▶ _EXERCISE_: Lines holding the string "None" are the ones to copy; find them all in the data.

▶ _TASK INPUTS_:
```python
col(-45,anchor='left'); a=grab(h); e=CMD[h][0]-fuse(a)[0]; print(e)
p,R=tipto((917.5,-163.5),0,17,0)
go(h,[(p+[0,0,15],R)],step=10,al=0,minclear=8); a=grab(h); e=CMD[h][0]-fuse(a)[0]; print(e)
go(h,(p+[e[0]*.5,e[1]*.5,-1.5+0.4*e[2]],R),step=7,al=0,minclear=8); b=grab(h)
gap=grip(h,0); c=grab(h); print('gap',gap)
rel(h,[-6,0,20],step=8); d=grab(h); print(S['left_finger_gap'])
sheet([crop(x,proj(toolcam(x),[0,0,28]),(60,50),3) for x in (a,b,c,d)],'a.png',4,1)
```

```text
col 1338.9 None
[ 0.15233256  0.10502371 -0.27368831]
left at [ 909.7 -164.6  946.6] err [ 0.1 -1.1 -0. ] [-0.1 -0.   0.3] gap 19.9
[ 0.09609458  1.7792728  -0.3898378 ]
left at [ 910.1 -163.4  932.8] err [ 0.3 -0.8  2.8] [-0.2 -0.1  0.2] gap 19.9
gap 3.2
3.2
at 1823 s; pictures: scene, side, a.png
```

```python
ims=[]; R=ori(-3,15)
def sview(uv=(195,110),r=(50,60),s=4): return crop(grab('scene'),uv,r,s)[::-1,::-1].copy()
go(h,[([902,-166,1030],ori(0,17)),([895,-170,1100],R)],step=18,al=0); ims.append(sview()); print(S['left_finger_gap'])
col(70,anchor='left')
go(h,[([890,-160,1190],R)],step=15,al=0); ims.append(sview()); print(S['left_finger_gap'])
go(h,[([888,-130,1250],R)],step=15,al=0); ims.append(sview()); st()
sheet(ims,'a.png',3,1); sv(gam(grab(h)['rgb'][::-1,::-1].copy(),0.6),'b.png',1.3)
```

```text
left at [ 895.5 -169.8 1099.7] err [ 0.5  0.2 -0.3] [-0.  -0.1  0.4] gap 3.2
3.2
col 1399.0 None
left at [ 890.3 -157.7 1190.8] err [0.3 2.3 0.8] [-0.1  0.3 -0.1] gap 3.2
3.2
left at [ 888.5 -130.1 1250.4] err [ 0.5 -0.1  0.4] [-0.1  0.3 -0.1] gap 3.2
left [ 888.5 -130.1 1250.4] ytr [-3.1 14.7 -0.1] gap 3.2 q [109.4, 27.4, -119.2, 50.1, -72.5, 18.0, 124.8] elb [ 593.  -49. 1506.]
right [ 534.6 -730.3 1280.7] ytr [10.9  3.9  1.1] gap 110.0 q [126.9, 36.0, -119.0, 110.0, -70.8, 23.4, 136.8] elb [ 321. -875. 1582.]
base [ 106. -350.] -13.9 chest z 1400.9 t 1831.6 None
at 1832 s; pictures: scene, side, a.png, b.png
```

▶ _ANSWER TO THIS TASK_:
col 1338.9 None
col 1399.0 None
base [ 106. -350.] -13.9 chest z 1400.9 t 1831.6 None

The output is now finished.